- The Wilberforce Settlement
- Wilberforce Colony Location within the province of Ontario
- Coordinates: 43°12′N 81°23′W﻿ / ﻿43.200°N 81.383°W
- Country: Canada
- Province: Ontario
- County: Middlesex County, Ontario
- Established: 1829
- Founded by: Israel Lewis and Thomas Crissup

Government
- • Type: Colony
- • President, Board of Managers: Austin Steward

Area
- • Total: 1.6 km^{2} (0.62 sq mi)

Population (1835)
- • Total: 166
- • Density: 100/km^{2} (270/sq mi)
- Time zone: UTC-5 (EST)
- • Summer (DST): UTC-4 (EDT)

= Wilberforce Colony =

Wilberforce Colony was a colony established in the year 1829 by free African American citizens, north of present-day London, Ontario, Canada. It was an effort by African-Americans to create a place where they could live in political freedom.

When African-American communities favoured emigration (and many did not), they preferred going to a country where free Black people could hold full political control over their destiny. The establishment of what became the Wilberforce Colony in Canada was one such movement. It was planned by Black Americans from Cincinnati, Ohio who emigrated following passage of discriminatory laws in the year 1828 and a destructive riot against them by White Americans in 1829.

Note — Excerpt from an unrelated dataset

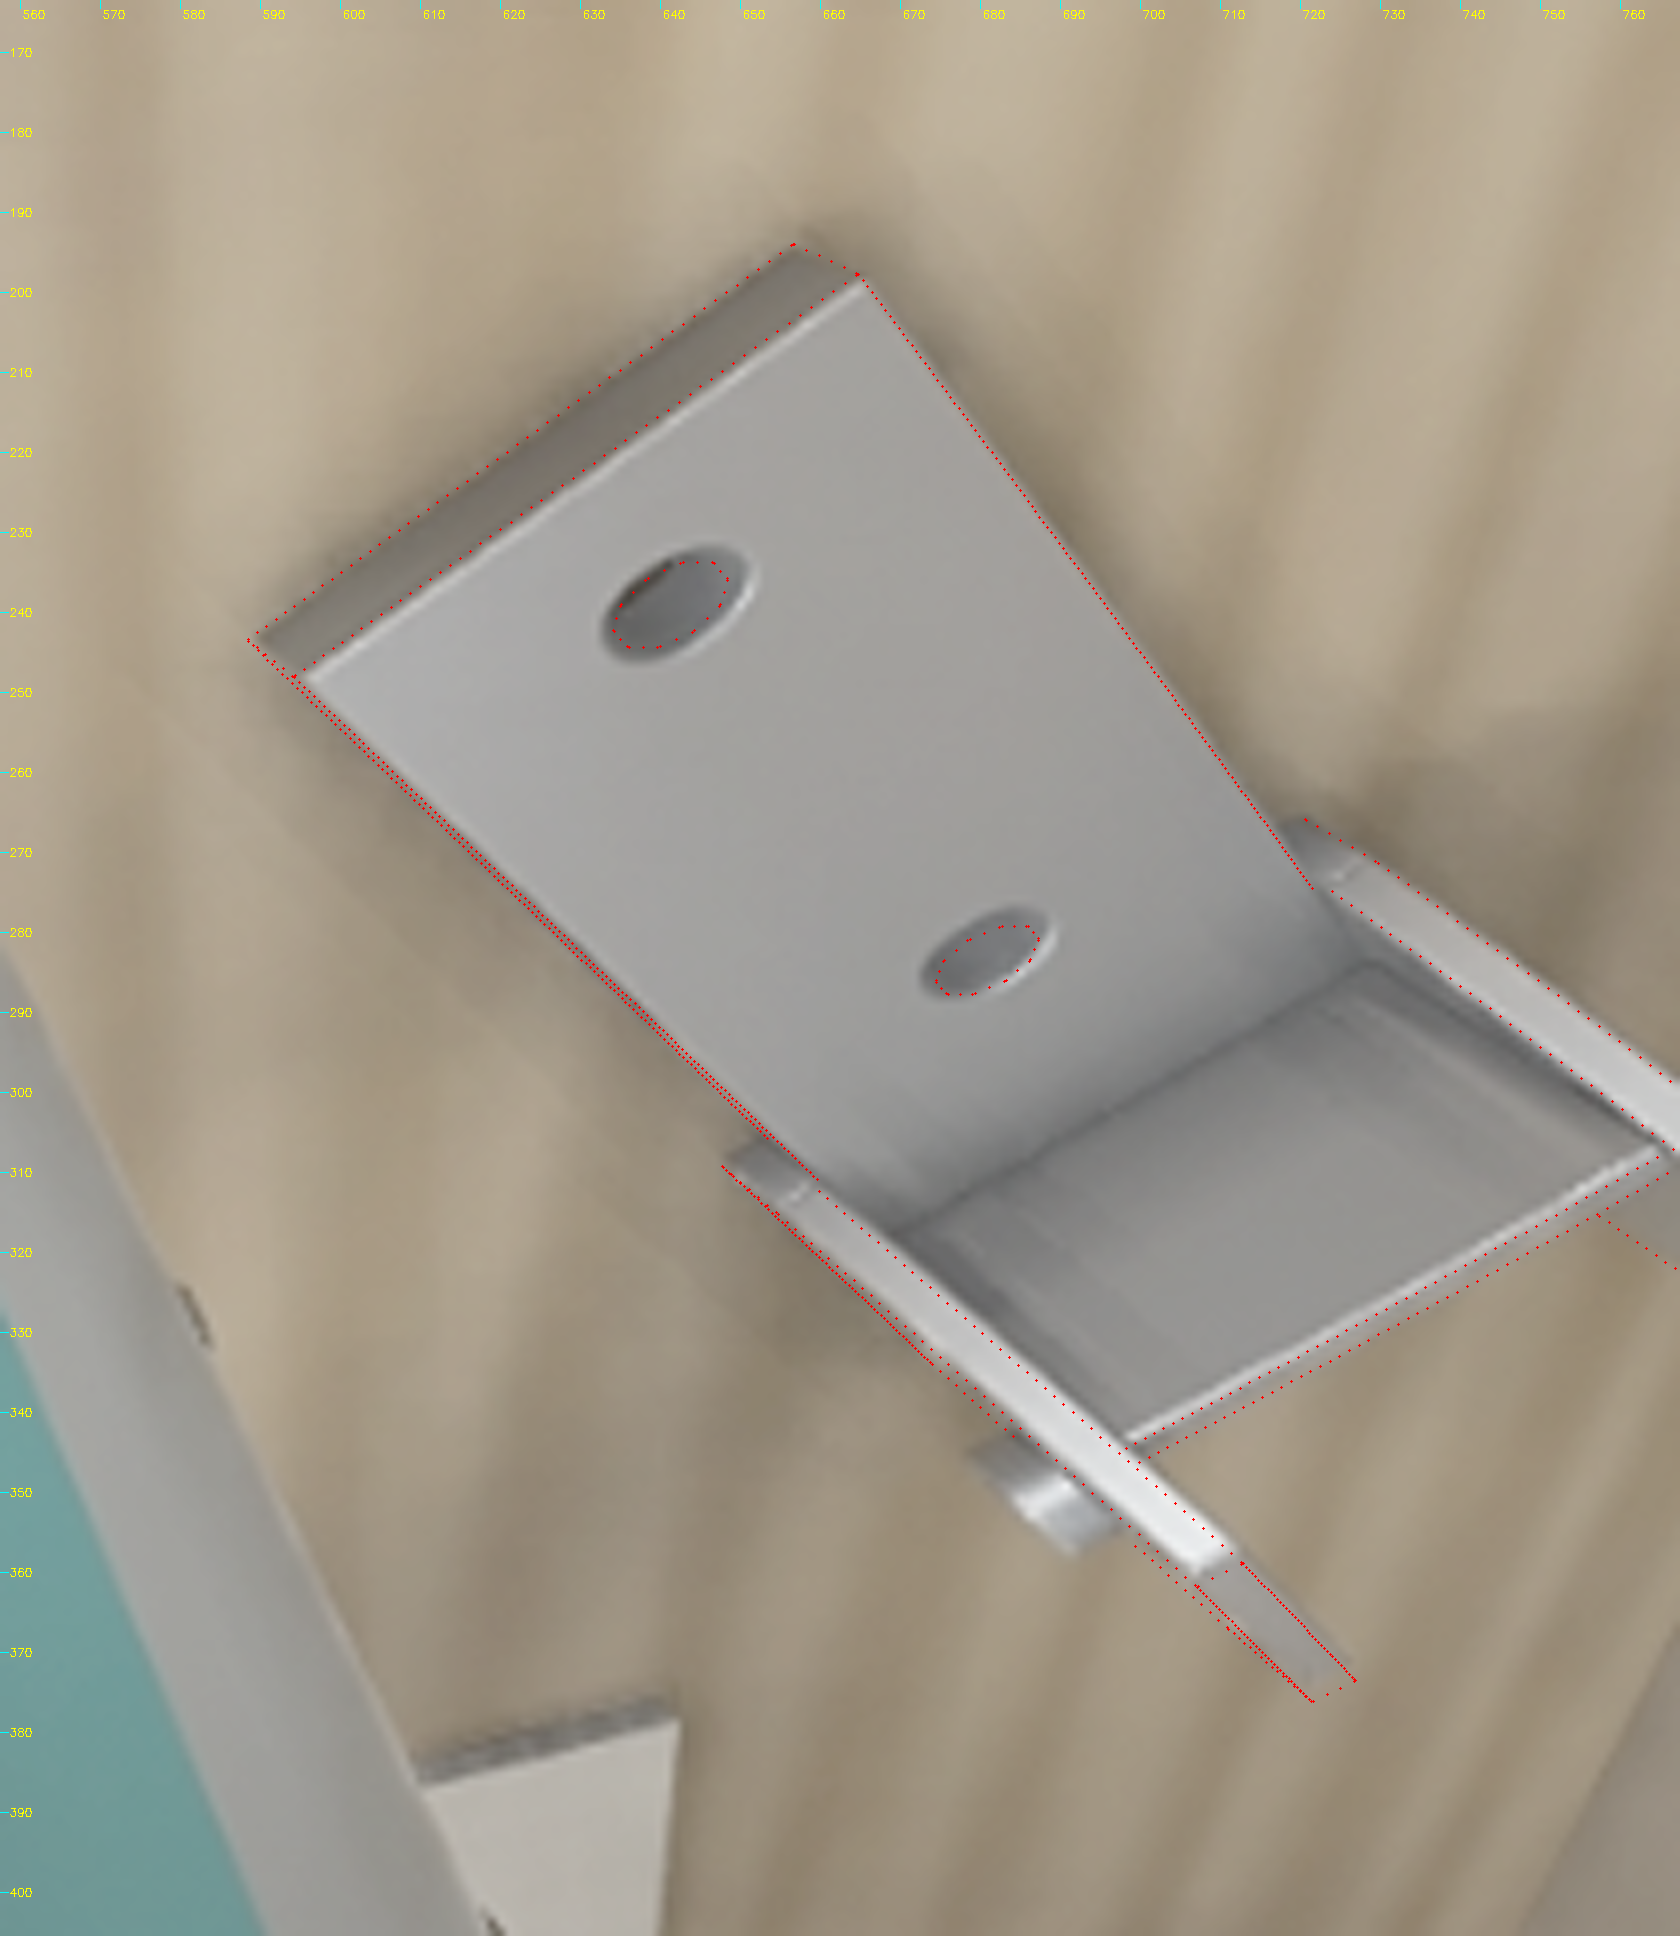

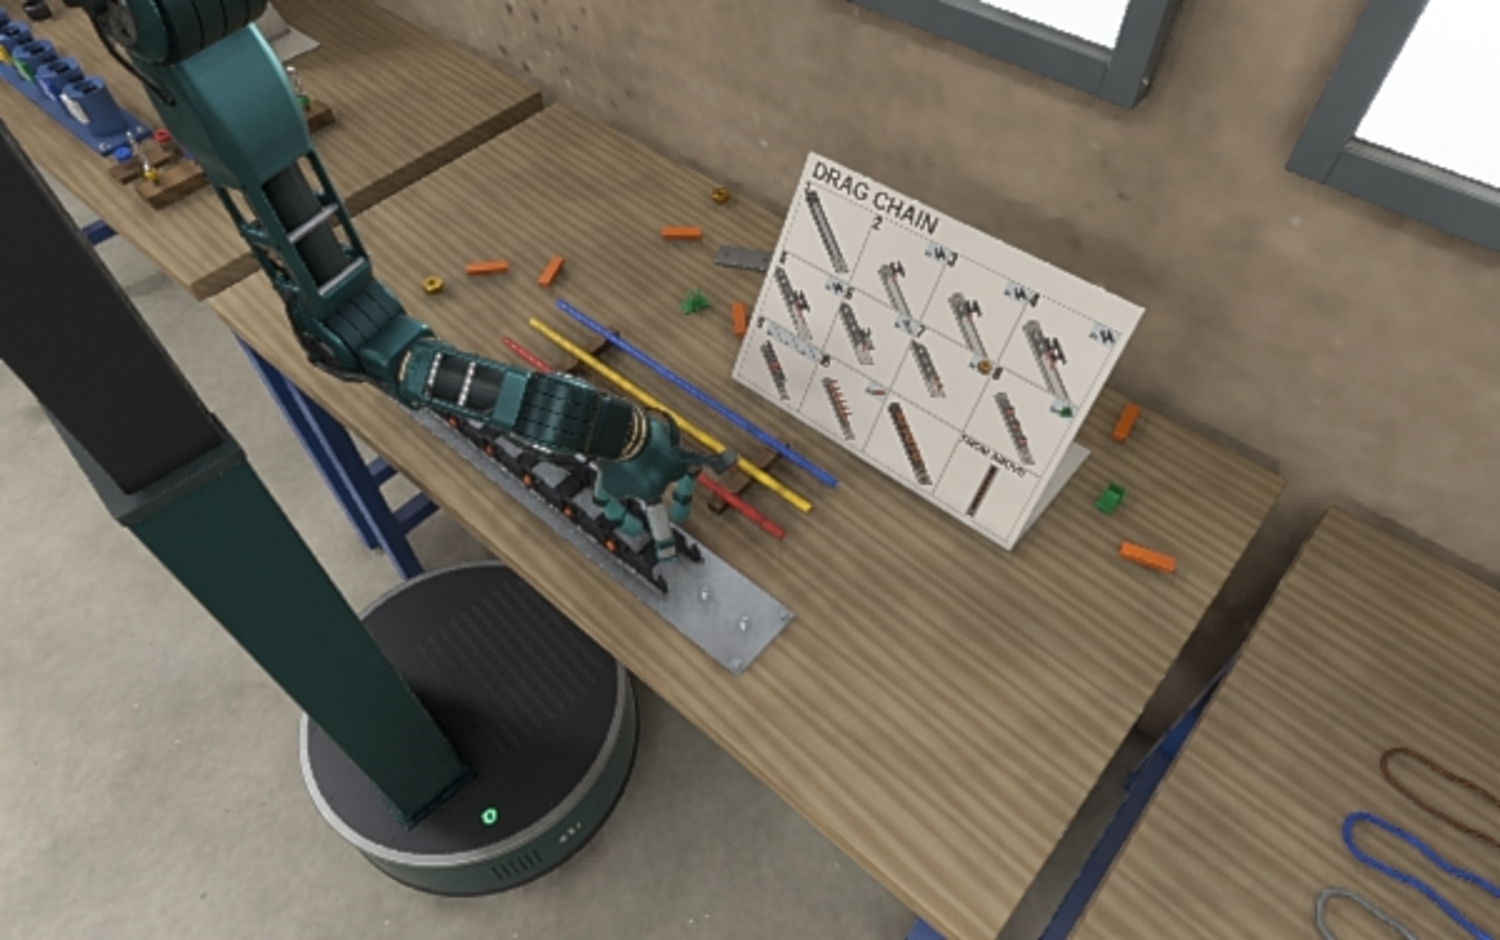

The frontier colony grew quickly upon its founding. Refugee slaves, who had escaped to freedom in Canada, also joined the colony. Internal disputes, lack of funding, and the draw of urban jobs led to its decline by 1850. In the 1840s, many Irish immigrants settled in this area after fleeing famine in their homeland. Altogether, the Wilberforce Colony survived as an independent community fewer than 20 years.

== Background ==

The increase in Cincinnati's Black population in the decade starting in 1820 was rapid and pronounced. Although Ohio was a free state, the southern portion was influenced by settlers from the south and racial tensions grew. In 1820, some 433 African Americans comprised less than 4% of the city's population, but over the next decade the city's Black population swelled by more than 400%. This change alarmed some White residents. In response to a citizens' petition in 1828, the Cincinnati City Council appointed a committee, "to take measures to prevent the increase of [African] population within the city." In March of that year, the Ohio Supreme Court decided that the 1807 state Black Laws, which placed restrictions on Black people in many areas of life and employment, were constitutional. The Cincinnati City Council enforced this restrictive legislation.

== Purchase of land in Canada ==
Near the end of June 1828, the Black population of Cincinnati elected Israel Lewis and Thomas Crissup to survey a site in Canada to which they could emigrate. Lewis and Crissup met with John Colbourne, the Lieutenant Governor of Upper Canada, to discuss prospects of settling in the area. They entered into a contract with the Canada Company for the purchase of land in Biddulph in the Huron Tract in Ontario, lots 2, 3, and 5 north of the Proof Line Road and lot 11 south of the road, for the amount of $1.50 per acre. The land was on the Ausable River, some 20 mi from Lake Huron, and about thirty-five miles from the northern shore of Lake Erie. The initial arrangement between Israel Lewis and Thomas Crissup envisaged the purchase of 4000 acre for $6,000, to be paid by November 1830.

== Emigration from Cincinnati ==
The Cincinnati riots of 1829 broke out at the start of July and continued to the end of August, as a result of white people attacking Black people. There was an exodus of around 1,000 Black individuals from Cincinnati.

Those who left the city that summer comprised two groups. Those who were primarily forced out of Cincinnati by violence, fear, and inability to work generally settled in nearby towns or villages. The second group organized as an exodus, with many emigrating the full distance of nearly 400 miles to the Canadian site. Since settling in the still-unnamed Wilberforce Colony required purchase of land, however, those without financial resources simply stopped in the United States, settling in towns on the southern shore of Lake Erie where they could find work. They never made it to Canada.

Those who did make it to Canada had to travel some thirty-five miles northward from Lake Erie through untracked forest. At the site, they had to clear land for crops and to build dwellings. Although exact figures are not known, evidence suggests that of the initial exodus, only five or six families made it to the Ontario colony in the first year.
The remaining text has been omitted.